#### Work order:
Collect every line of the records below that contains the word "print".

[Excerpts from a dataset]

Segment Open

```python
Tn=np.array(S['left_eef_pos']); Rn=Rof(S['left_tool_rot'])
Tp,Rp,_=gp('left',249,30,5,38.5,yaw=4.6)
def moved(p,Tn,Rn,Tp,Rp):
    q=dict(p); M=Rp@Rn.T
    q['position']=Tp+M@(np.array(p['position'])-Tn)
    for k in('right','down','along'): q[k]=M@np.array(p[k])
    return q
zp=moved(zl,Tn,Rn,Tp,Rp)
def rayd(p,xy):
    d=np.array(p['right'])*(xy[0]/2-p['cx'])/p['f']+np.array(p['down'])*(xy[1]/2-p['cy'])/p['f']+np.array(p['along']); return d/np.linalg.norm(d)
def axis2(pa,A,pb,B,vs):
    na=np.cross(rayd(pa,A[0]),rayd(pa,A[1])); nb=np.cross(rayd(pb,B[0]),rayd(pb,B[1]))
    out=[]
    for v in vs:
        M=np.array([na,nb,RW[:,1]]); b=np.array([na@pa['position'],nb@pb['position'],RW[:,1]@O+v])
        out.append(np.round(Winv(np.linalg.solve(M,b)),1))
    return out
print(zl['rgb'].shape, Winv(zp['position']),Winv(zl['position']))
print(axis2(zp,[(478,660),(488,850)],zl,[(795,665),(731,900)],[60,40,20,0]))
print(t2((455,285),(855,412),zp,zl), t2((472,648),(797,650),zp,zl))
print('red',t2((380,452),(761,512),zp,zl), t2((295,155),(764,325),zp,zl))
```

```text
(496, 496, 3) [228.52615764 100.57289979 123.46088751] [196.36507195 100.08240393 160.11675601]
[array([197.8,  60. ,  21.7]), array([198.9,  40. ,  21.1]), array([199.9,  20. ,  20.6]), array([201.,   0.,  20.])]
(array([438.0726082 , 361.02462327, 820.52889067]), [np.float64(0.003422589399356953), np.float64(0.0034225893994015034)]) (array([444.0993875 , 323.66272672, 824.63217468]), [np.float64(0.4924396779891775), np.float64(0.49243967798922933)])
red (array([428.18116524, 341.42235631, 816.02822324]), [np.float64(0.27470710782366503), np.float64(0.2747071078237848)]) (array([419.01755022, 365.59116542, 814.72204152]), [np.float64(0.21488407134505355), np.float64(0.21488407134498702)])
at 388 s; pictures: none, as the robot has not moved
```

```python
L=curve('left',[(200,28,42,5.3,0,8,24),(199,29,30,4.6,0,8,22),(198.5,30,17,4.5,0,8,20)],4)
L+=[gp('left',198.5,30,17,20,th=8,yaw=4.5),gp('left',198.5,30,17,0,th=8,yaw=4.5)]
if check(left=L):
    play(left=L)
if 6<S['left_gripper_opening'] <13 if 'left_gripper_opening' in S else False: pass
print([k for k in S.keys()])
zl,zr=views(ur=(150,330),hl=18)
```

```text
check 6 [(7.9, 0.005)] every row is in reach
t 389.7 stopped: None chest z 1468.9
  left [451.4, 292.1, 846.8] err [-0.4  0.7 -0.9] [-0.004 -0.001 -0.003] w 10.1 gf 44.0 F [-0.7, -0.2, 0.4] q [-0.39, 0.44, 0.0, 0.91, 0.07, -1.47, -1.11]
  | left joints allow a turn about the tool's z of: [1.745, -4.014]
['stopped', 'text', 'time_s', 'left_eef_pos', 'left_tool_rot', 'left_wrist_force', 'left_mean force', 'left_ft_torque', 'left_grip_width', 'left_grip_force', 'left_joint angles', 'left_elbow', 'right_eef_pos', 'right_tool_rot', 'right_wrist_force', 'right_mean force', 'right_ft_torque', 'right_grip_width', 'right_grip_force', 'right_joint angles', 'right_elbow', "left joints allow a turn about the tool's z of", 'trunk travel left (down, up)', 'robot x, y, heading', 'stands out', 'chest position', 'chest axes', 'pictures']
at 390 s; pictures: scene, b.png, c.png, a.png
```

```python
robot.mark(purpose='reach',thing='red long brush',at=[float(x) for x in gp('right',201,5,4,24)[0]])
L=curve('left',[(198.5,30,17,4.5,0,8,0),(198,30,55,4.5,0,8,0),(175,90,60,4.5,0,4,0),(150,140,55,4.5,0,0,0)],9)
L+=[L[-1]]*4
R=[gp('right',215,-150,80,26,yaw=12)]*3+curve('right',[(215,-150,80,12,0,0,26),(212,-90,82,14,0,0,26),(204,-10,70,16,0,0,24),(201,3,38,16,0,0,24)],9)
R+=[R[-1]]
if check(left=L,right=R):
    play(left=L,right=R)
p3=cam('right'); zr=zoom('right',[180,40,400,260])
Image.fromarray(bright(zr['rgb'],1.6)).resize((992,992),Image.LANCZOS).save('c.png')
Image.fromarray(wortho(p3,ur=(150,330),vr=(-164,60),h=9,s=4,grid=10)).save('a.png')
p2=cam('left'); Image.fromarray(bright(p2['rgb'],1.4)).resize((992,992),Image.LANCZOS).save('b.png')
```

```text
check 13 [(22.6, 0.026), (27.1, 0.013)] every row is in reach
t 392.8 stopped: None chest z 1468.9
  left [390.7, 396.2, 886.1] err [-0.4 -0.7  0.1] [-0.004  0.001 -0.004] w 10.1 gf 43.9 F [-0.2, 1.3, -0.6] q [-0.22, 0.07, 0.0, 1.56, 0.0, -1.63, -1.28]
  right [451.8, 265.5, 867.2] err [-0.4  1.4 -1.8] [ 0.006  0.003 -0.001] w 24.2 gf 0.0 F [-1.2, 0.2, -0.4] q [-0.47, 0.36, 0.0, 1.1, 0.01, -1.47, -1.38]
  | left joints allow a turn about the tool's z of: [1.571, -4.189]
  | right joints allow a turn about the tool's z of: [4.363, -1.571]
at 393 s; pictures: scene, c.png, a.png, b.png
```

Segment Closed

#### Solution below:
print(zl['rgb'].shape, Winv(zp['position']),Winv(zl['position']))
print(axis2(zp,[(478,660),(488,850)],zl,[(795,665),(731,900)],[60,40,20,0]))
print(t2((455,285),(855,412),zp,zl), t2((472,648),(797,650),zp,zl))
print('red',t2((380,452),(761,512),zp,zl), t2((295,155),(764,325),zp,zl))
print([k for k in S.keys()])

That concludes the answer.